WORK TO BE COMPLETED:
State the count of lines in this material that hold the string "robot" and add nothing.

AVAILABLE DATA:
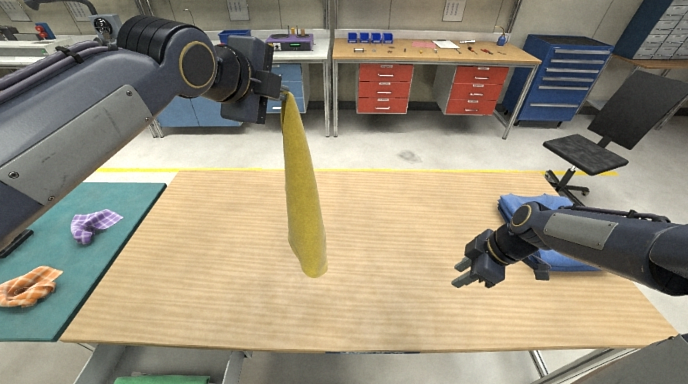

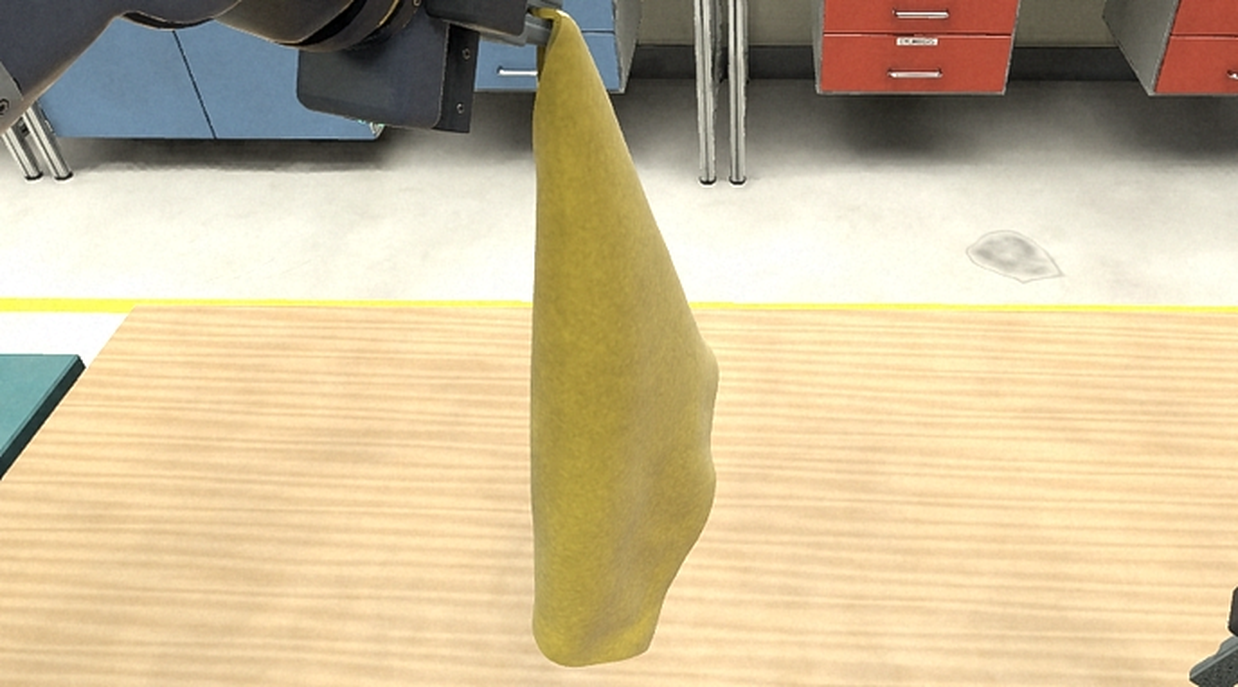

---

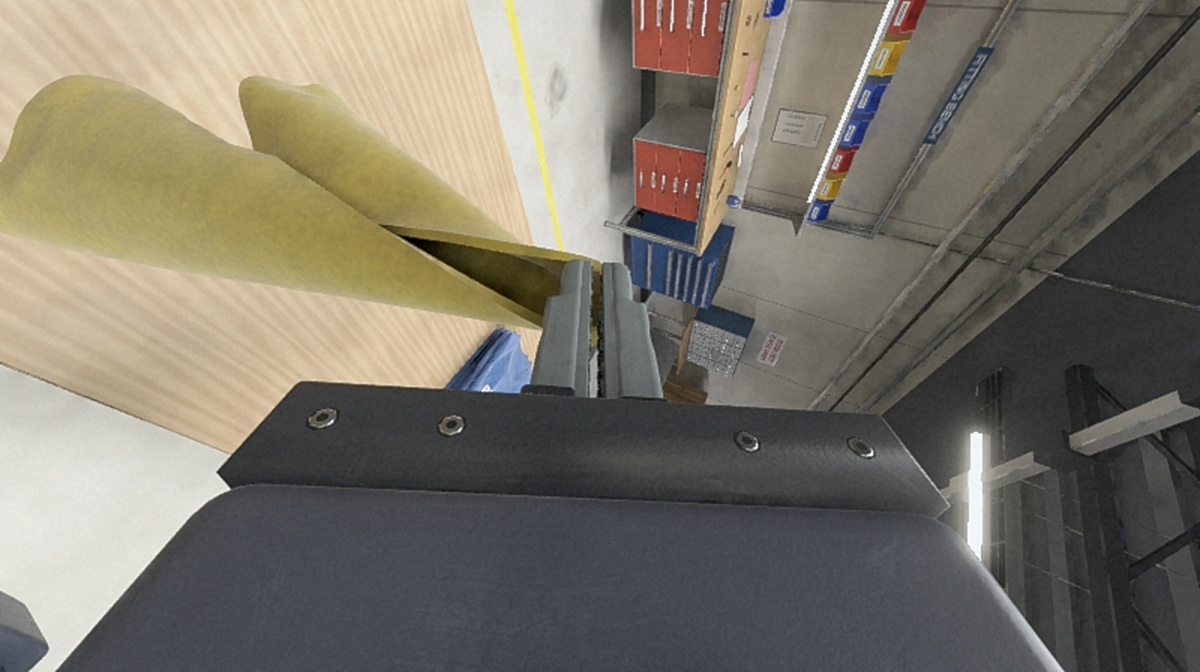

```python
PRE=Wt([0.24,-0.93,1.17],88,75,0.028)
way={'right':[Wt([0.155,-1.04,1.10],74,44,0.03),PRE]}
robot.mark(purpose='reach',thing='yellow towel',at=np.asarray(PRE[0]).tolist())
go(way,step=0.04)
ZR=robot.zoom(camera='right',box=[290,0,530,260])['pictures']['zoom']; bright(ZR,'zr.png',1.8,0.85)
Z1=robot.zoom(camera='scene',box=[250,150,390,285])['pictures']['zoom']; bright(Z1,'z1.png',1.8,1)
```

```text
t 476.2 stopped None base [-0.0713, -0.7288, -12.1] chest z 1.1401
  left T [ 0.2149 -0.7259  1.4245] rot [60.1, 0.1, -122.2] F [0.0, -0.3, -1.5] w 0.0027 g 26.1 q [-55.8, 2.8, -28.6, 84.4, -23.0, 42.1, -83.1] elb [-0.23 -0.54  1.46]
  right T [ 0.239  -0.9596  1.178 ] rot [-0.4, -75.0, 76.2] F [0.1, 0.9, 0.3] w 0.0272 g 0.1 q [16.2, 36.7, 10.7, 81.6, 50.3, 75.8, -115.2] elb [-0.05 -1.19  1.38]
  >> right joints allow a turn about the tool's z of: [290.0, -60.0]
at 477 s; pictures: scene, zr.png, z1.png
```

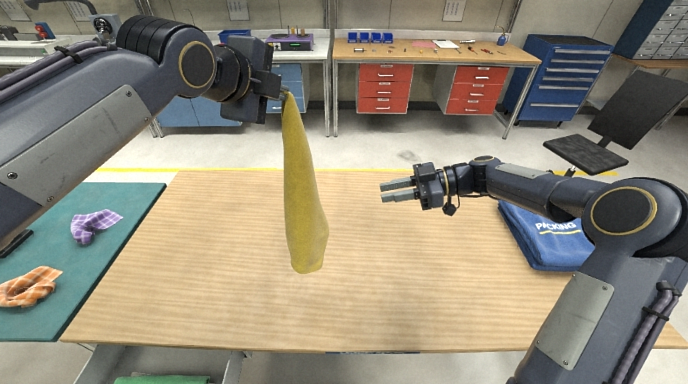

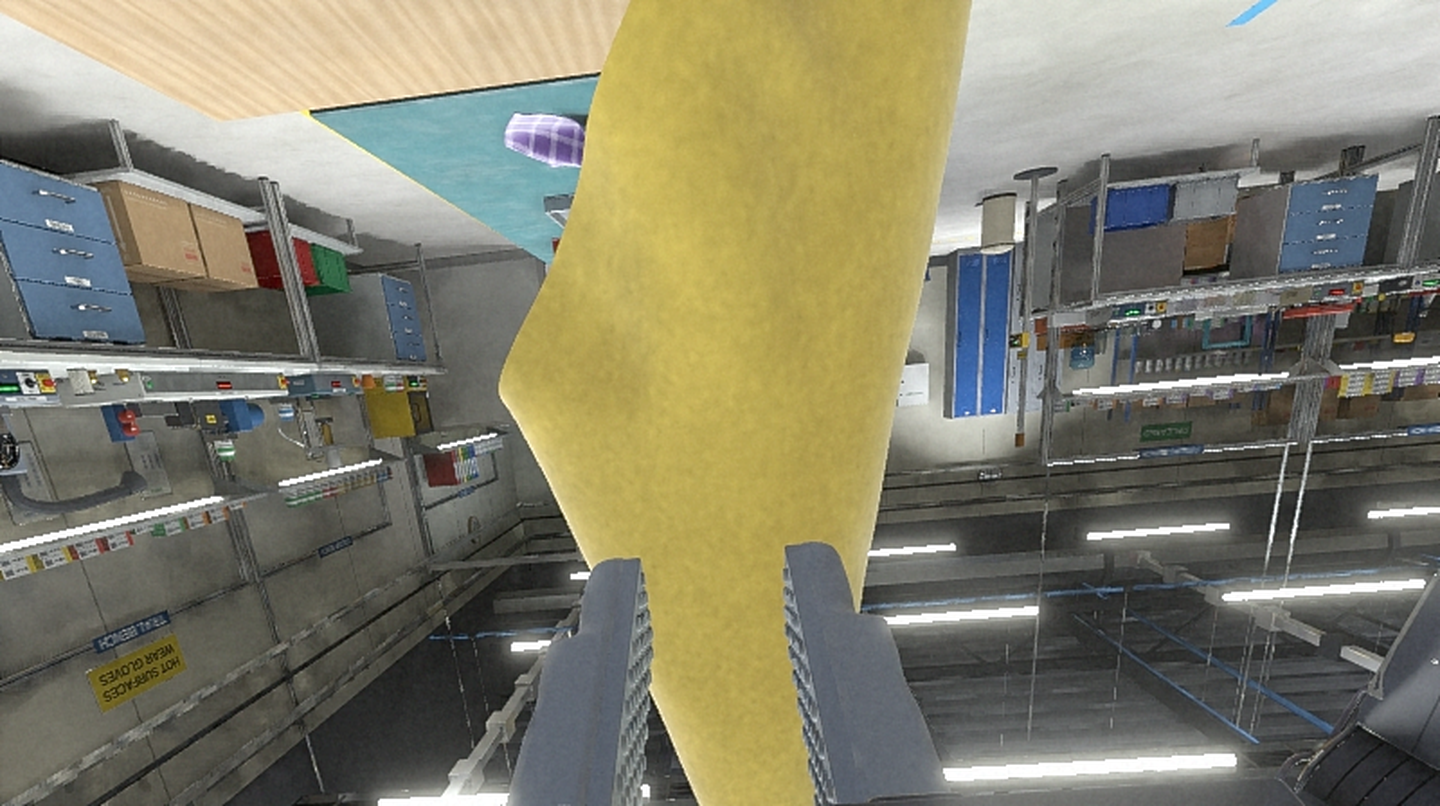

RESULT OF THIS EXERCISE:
3